Shared at the following:
Coffee and Conversation, Home Garden Linky, Moments of Hope, Tuesday Talk, and Friday Frivolity.
Michele Morin says
Funny, but now that my kids are more independent and in charge of their own social life, I find that I don’t get together with my kids’ friends’ parents like we used to! I miss that, so I need to be more intentional about arranging my own “play dates”!
Shannon says
I hope you are able to do this, Michele. Finding time for friends definitely isn’t limited to one season of our adult lives. We may need to be creative in order to find ways to get together!
handmade by amalia says
So true. Whenever I spend some leisurely time with a good friend I wonder why I don’t do it more often… and then I don’t. I should do better.
Amalia
xo
Shannon says
I get that same feeling after spending time with friends. I, too, need to do it more often.
AnneMarie says
I think the whole matter gets further complicated when we take into account the need for family time and time to be alone as spouses, too! A lot of my good friends are single, and they’ll invite us to events, but often, by the time that my husband gets home after work and we have dinner as a family, we just want some time to play games or talk as a couple once our little guy goes to bed. It can be tough for us to figure out a good balance, I think. A few weeks ago, we had a weekend full of get-togethers with friends,and it was awesome (especially since I’m an extrovert), but it wore my introverted husband out, and we didn’t have much time to just “be” as a family or a couple that weekend.

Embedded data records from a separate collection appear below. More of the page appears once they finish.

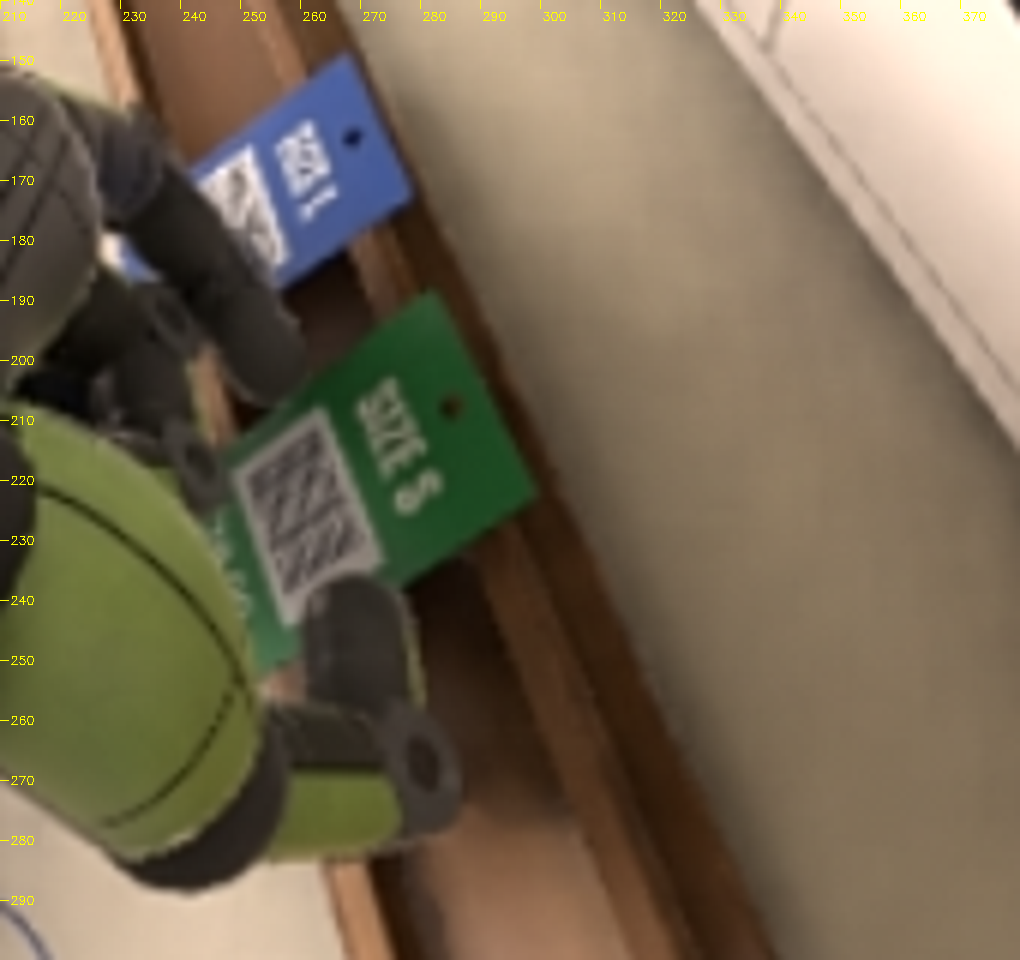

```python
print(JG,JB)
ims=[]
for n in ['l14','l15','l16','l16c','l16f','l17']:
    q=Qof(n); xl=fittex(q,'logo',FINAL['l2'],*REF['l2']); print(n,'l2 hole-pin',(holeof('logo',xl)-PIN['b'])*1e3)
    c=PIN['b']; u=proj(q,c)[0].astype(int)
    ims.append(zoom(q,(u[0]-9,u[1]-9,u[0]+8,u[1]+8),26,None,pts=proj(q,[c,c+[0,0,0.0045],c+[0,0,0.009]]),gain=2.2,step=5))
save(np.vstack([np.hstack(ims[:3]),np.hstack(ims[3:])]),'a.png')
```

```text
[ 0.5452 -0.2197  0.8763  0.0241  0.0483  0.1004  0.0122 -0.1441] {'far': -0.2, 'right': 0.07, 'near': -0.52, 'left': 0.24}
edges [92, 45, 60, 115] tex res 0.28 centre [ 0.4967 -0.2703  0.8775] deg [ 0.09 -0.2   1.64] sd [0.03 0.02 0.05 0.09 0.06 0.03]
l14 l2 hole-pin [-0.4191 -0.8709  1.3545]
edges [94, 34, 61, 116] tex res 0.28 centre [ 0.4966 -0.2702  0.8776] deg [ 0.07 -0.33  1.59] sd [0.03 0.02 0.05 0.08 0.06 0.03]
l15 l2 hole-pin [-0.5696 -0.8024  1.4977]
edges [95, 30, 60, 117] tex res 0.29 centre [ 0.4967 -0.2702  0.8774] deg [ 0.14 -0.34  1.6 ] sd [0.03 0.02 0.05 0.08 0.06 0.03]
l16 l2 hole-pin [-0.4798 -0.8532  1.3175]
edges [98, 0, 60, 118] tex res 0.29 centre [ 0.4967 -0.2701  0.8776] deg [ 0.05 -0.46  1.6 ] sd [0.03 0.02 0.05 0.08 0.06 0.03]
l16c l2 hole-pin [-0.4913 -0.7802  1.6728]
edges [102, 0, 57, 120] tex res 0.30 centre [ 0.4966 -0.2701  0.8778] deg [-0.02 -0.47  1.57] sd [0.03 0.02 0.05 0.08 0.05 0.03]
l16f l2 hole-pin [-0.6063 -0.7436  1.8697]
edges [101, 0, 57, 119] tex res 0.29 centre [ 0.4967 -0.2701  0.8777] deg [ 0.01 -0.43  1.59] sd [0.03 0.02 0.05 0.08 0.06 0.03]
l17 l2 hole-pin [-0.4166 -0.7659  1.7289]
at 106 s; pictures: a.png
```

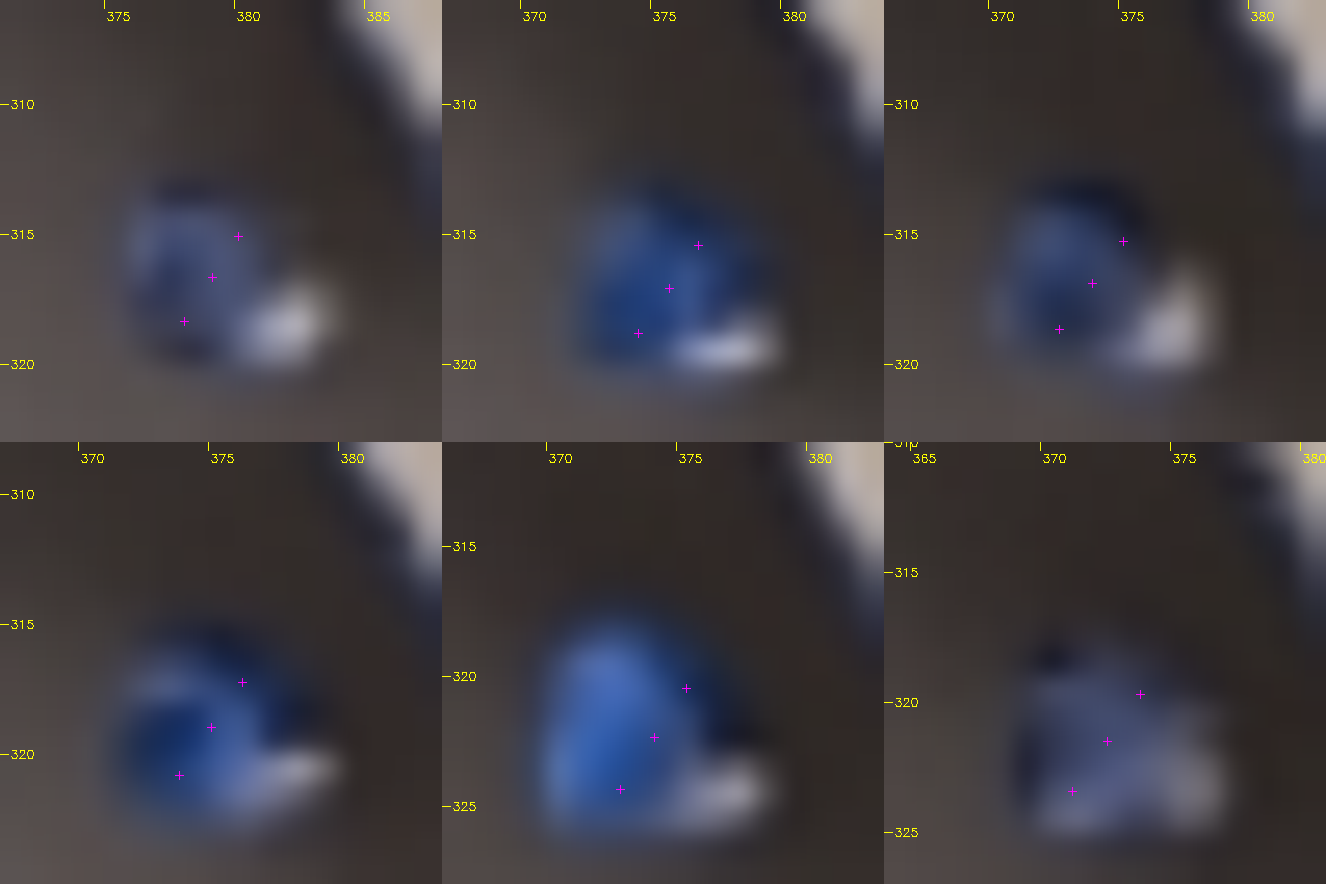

This is just something that we need to keep talking and praying about, because I do think it can be a case-by-case basis for us and changes a lot.
I am very grateful for our church community for many reasons, one of which is that we have built-in opportunities to spend time with friends. Our church’s young adult group does some activities that we can’t make it to, but it also does a monthly potluck brunch together, which has been a great way to regularly see people.
Shannon says
It’s definitely hard to find the right balance, AnneMarie. What is best does change a lot (from one week to the next and from one season to the next). I think you are correct that we need to keep talking through it and praying about it because all of these relationships–our friendships, our families, and our marriages–are all so important.
Leslie says
This is good, Shannon. I really appreciate these suggestions. It’s an area of my life I need to work on. Much appreciated!
Shannon says
It’s something I’m working on, too, Leslie. I’m finding it is worth the effort.
Lori Schumaker says
Hi Shannon,
God most certainly designed us for community. And that community with a foundation in Him – with competition and comparison set aside – is one of the most life-giving we find here on earth! I am so thankful for my Jesus-girlfriends. I know it is so easy to let the time slip and not get together. But putting it on the calendar and making it happen is important! Thank you for the reminder and for sharing this hope with us at #MomentsofHope! I love your heart and ministry here at Of the Hearth!
Blessings and smiles,
Lori
Shannon says
Hi Lori,
Yes, our friends are such a gift! Thanks for the reminder that setting aside competition and comparison is so important.